Smiths Group rules out break-up as profits rise
The new chief executive of Smiths Group, the 165-year-old engineering group that started out as a jewellery shop and played a part in the first test-tube baby, reversed his predecessor’s plan break up the company.
The group — one of Britain’s last remaining engineering conglomerates, with a diverse exposure to markets including medical devices and petrochemicals — has long been viewed by City analysts as a candidate for dismantling.
But Andrew Reynolds Smith, who took the helm less than six months ago, said this was not on his agenda.
“I’m not here to break up the company. I’m here to build it and take it forwards,” said Mr Reynolds Smith, who added that he had support from investors.
“We’ve had an extensive consultation with shareholders and what they want is sustainable, long-term value. An important part of that is a well-run, high-performing business which is growing.”
The comments put an end to what many people saw as the core mission of Philip Bowman, his predecessor, whose attempts to make significant disposals were thwarted by factors such as the company’s big pension deficit and the financial crisis.
The pensions deficit has since been vastly reduced — and Mr Reynolds Smith said his focus was on expanding the business organically into new geographies.

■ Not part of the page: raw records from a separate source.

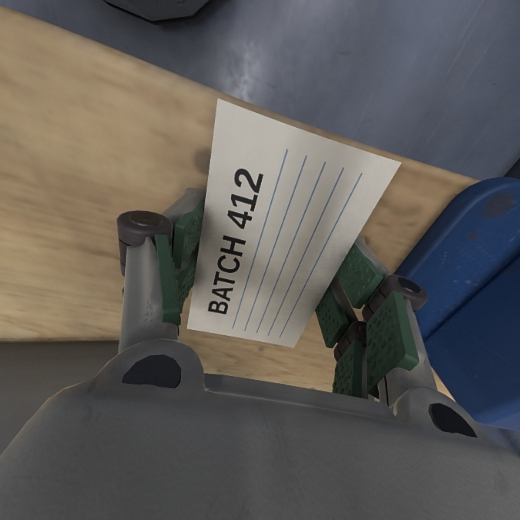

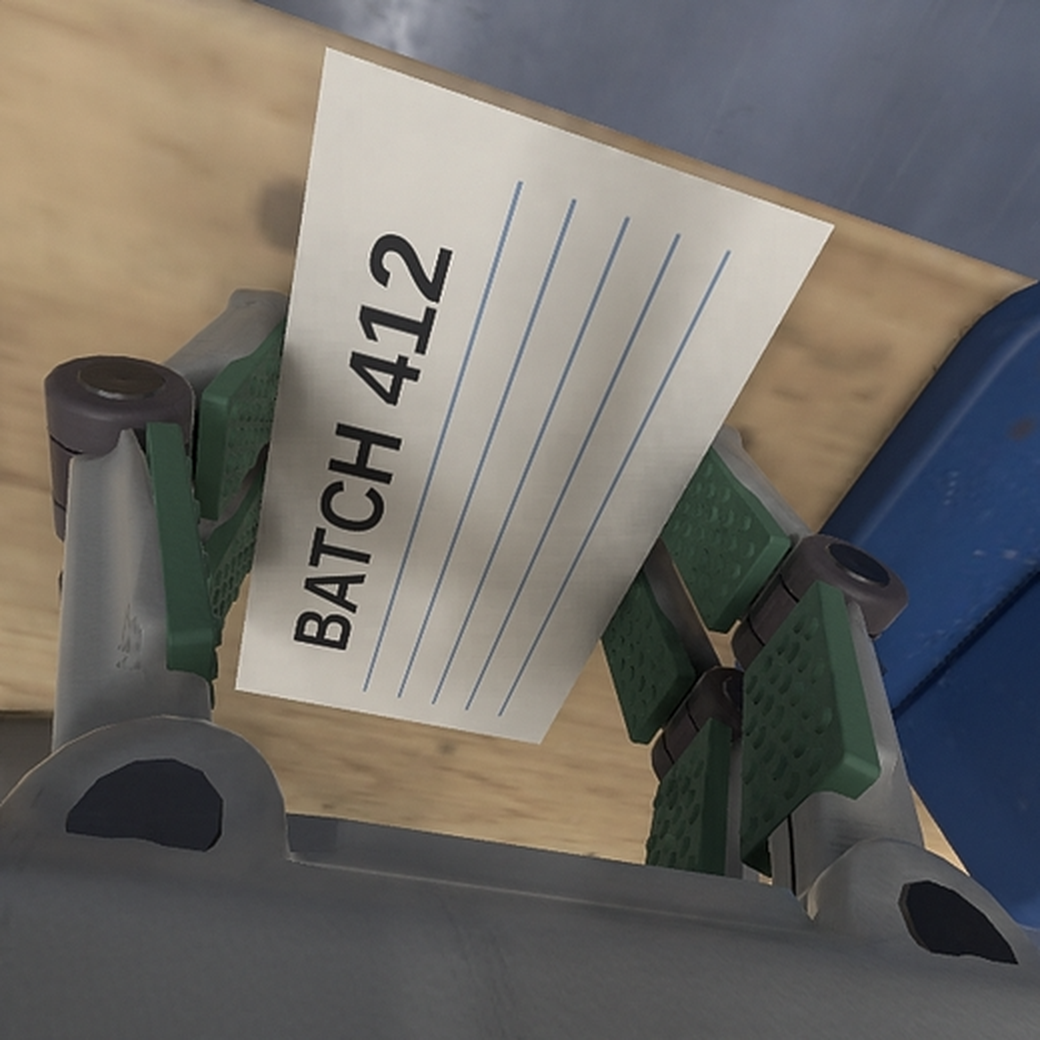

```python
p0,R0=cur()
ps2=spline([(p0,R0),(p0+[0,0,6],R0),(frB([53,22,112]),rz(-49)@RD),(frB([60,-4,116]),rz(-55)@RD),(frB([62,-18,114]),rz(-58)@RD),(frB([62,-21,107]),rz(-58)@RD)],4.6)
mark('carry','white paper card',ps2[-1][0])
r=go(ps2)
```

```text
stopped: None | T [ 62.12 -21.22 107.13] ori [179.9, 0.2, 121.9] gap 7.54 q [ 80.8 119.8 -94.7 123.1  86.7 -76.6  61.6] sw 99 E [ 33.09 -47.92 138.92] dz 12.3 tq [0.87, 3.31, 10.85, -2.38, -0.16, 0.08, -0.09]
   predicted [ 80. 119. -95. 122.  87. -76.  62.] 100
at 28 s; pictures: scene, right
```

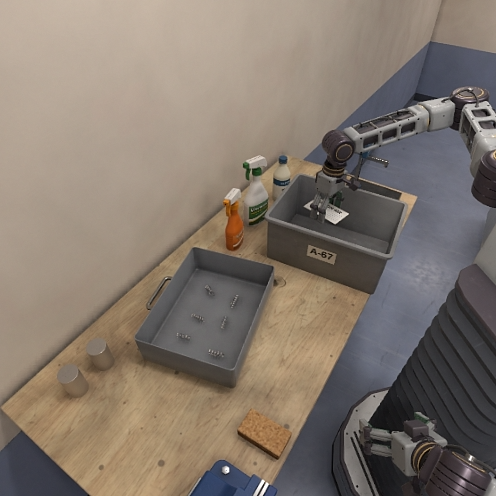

“I come in at a time with a very good platform to build on,” he said. “For a group such as Smiths, [having] less than 15 per cent [of sales] in high-growth economies and less than 4 per cent of revenue in China is too low”.
Smiths floated on the London Stock Exchange days before the outbreak of the first world war and today makes products ranging from mechanical seals for energy installations to airport security scanners.
Mr Reynolds Smith said he wanted “after-market” services, which include maintenance and replacements and are touted as more resilient than equipment sales, to contribute more than their current half share of group revenue.
Smiths revealed a 28 per cent increase in pre-tax profit to £168m for the six months ending January 31. This was down to reduced charges for items such as restructuring, asbestos litigation and writedowns on acquisitions.
However, in a reflection of the malaise surrounding the wider engineering sector, Smiths’ underlying earnings tumbled by 9 per cent to £189m on the company’s preferred measure of headline pre-tax profit. Revenue fell 3 per cent to £1.37bn.
This was largely because of difficulties at its John Crane division, which makes equipment for the oil and gas sector, and accounts for more than one-third of group operating profit.
A sustained rout in crude prices — illustrated by the benchmark Brent indicator again falling below a threshold of $40 a barrel this week — has led energy majors to scrap billions of dollars worth of investment plans. Smiths joined the growing ranks of UK-listed manufacturers, such as Weir and IMI, which have been hit by the commodities slowdown.
There was one bright spot as Smiths Detection — which makes security devices such as explosives detectors — enjoyed a 38 per cent rise in underlying operating profit on revenues up 4 per cent.
“Today’s interim results are better than we expected,” wrote Michael Blogg of Investec in a note to clients.
Shares in the company were down 3 per cent on Wednesday at £10.47. Management increased the interim dividend by 2 per cent to 13.25p per share as basic earnings per share came in at 32.8p.
In a sign of the diminishing stature of engineering groups among investors, Smiths is being relegated from the FTSE 100 index of blue-chip companies.